Tuesday, January 27, 2009

Afstan: The Gates' mandate

So Western-style freedom may not ring after all:
Defense Secretary Robert Gates set forth modest goals for Afghanistan on Tuesday [Jan. 27], saying that success should be defined as an Afghanistan that is not a safe haven for Al Qaeda, whose people reject the rule of Taliban insurgents and support a legitimate government.

In his first congressional testimony as defense secretary under President Barack Obama, Gates cautioned that success in Afghanistan also requires security progress in neighboring Pakistan, given the porous and violent frontier between the two nations.

Gates was pressed for details on a recent strike across the border in Pakistan in which a remotely piloted vehicle attacked a suspected insurgent target. The defense secretary said Obama, like President George W. Bush before him, was committed to going after Al Qaeda targets "wherever Al Qaeda is."

He said that the Obama administration's decision to continue a policy of pursuing Al Qaeda had been communicated to the government of Pakistan.

In recent public comments, including this testimony, Gates has sought to lower expectations for the mission in Afghanistan, setting standards far below the sweeping desires of regional democratization that were a foundation of Bush administration national security policy [emphasis added].

"There is little doubt that our greatest military challenge right now is Afghanistan," Gates told the Senate Armed Services Committee. "President Obama has made it clear that the Afghanistan theater should be our top overseas military priority."

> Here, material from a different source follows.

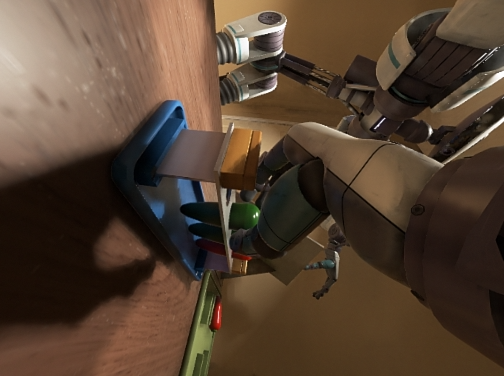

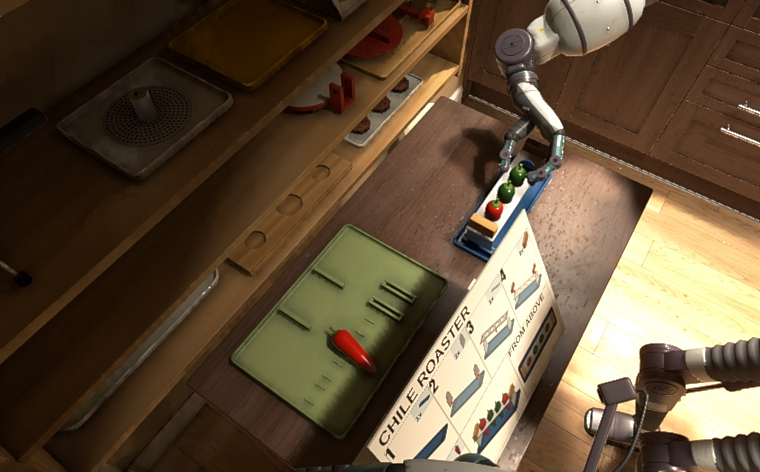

Gates repeated the new administration's pledge to substantially increase the American troop levels there – a near doubling to more than 60,000 U.S. troops is expected – but he said the coordination with allies, development agencies and aid groups needed improvement.

"Coordination of these international efforts has been difficult, to say the least," Gates stated.

"While this will undoubtedly be a long and difficult fight, we can attain what I believe should be among our strategic objectives: above all an Afghan people who do not provide a safe haven for Al Qaeda, reject the rule of the Taliban and support the legitimate government that they have elected and in which they have a stake," Gates added...

...He added that the strategy now should be to define "more concrete goals that can be achieved realistically within three to five years in terms of re-establishing control in certain areas [emphasis added], providing security for the population, going after Al Qaeda, preventing the reestablishment of terrorism, better performance in terms of delivery of services to the people, some very concrete things."..
I wonder if any of our media will ask our government for their reaction to this less than uplifting, sadly realistic I suspect, assessment.